Medically, ethyl alcohol is classified as a hypnotic (sleep producer); it is less toxic than other alcohols. (Methanol, for example, is quite poisonous: drinking it, breathing it for prolonged periods, or allowing it to remain long on the skin can lead to blindness or death.)
Because of its unique position as both a highly taxed beverage and an important industrial chemical, ethyl alcohol poses a special problem: it must be made available to tfie chemical industry in a form that is unfit to drink. This problem is solved by addition of a denaturant, a substance that makes it unpalatable or even poisonous. Two of the eighty-odd legal denaturants, for example, are methanol and high-test gasoline. When necessary, pure undenatured ethyl alcohol is available for chemical purposes, but its use is strictly controlled by the Federal Government.
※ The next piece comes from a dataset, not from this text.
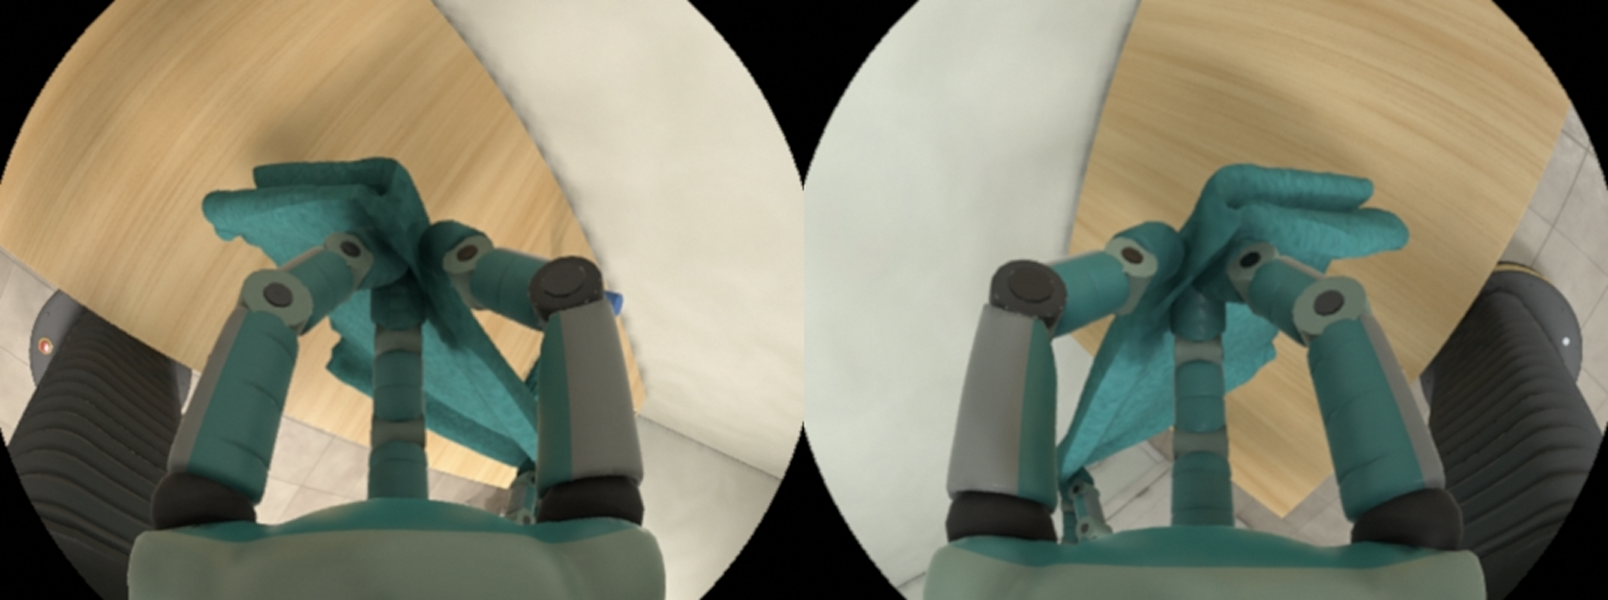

Except for alcoholic beverages, nearly all the ethyl alcohol used is a mixture of 95% alcohol and 5% water, known simply as 95% alcohol. What is so special about the concentration of 95%? Whatever the method of preparation, ethyl alcohol is obtained first mixed with water; this mixture is then concentrated by fractional distillation. But it happens that the component of lowest boiling point is not ethyl alcohol (b.p. 78.3) but a binary azeotrope containing 95% alcohol and 5% water (b.p. 78.15). As an azeotrope, it of course gives a vapor of the same composition, and hence cannot be further concentrated by distillation no matter how efficient the fractionating column used. Pure ethyl alcohol is known as absolute alcohol. Although more expensive than 95% alcohol, it is available for use when specifically required. It is obtained by taking advantage of the existence of another azeotrope, this time a ternary one of b.p. 64.9: 7.5% water, 18.5% ethyl alcohol, and 74% benzene. For certain special purposes even the slight trace of water found in commercial absolute alcohol must be removed. This can be accomplished by treatment of the alcohol with metallic magnesium; water is converted into insoluble Mg(OH)2 , from which the alcohol is then distilled.